Sometimes it really is the simplest concepts that make for the best games. Take Robot Wants Kitty, for instance. There's a robot and a cat. The robot really wants the cat. Like, really wants it. But there's a snag. The cat is stuck at the end of a hallway which has been bricked over by monsters. Why did they do that? They're just assholes, I guess.

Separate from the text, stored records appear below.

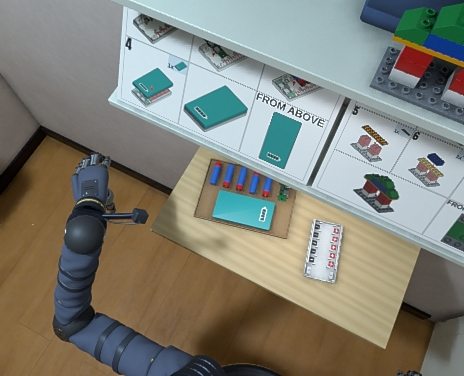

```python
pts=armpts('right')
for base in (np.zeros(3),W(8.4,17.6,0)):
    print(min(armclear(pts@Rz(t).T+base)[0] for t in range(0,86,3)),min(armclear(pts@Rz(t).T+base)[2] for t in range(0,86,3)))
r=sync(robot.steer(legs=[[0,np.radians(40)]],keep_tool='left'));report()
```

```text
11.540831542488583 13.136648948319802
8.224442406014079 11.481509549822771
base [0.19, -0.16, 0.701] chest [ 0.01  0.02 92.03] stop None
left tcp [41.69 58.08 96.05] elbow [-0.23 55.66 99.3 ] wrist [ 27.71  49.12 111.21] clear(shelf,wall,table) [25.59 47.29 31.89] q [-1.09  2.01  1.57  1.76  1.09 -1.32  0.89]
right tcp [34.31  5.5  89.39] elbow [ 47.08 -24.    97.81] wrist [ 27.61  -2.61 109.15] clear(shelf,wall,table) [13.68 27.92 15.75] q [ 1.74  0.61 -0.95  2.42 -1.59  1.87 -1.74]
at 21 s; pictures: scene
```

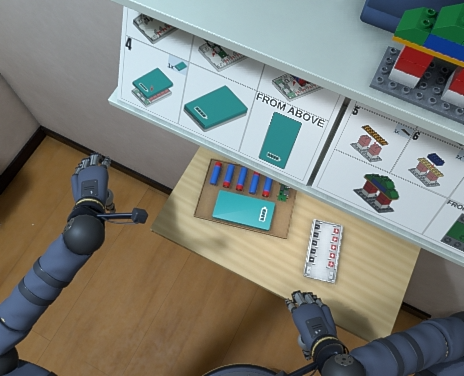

When the game begins you're not able to do much more than run left and right. You don't even have the ability to jump, so all you can do at first is try to avoid the baddies completely. Fortunately there's an upgrade that gives you a spring in your step not too far away; others are dotted around the large, labyrinthine level and you'll need every one if you're going to rescue that kitty. Better get a move on, though, because time is of the essence and your score is dependent on how quickly you can complete the game. The bad news is that dying adds twenty seconds to your final time. The good news is that you can cut a second for every monster you kill with the laser upgrade.
As if I ever needed a reason to shoot red monsters with a laser gun. But once you've got the laser in your little metallic paws none of the beasties are particularly troublesome, allowing you to figure your way around the many twists and turns of the level as you try to locate keys, upgrade your system and get to that cat.
Which isn't to say Robot Wants Kitty becomes a cakewalk as soon as you have some firepower. You still need to watch your step, lest you fall into a pit of boiling acid or get caught off guard by a roaming monster. But checkpoints have been kindly placed throughout the game to save you having to march all the way across the level to get back to wherever it was you died. Other games should take note of this - it saves time and keeps the player from screaming curses to your good name late into the night.
Don't tell me I'm not the only one who does that because I'm not.
The look and feel of the game is charmingly retro, with clunky 8-bit graphics and a plinking MIDI soundtrack that amazingly doesn't make one want to swallow their own tongue in annoyance. I will admit that if you don't pay attention you can get the controls mixed up; on more than one occasion I rocketed towards an enemy when I had planned to vaporise it. If you ever kicked back on a Spectrum or Amstrad, however, Robot Wants Kitty should bring back fond memories.
Death is naturally inevitable and, to be honest, some areas just set you up to fail. For example, don't shoot at the giant multi-eyed blue blob that spits laser bubbles into the air. Just don't do it. You can't kill it, even with rapid-fire shots. You're just going to piss it off and then it's going to crush you. Likewise, the ceiling decked out in acid-spitting stalactites is just taking the piss. You can get through there with a rocket pack but if you don't figure out the almost non-existent pattern of drops you'll be melted before you ever get close to the other side of the room. And no, you don't have to run through that room, but what are ya, chicken?
Still, it's all worth it when you reach that end game scene and see the robot happily hugging his kitty. Squeezing it ever so tightly, kitty's eyes bulging out of its sockets... um, maybe we should take the kitty away from the robot? We can't? The lasers? Oh, right.
So, yes, Robot Wants Kitty - proving once and for all that even metal men are capable of love.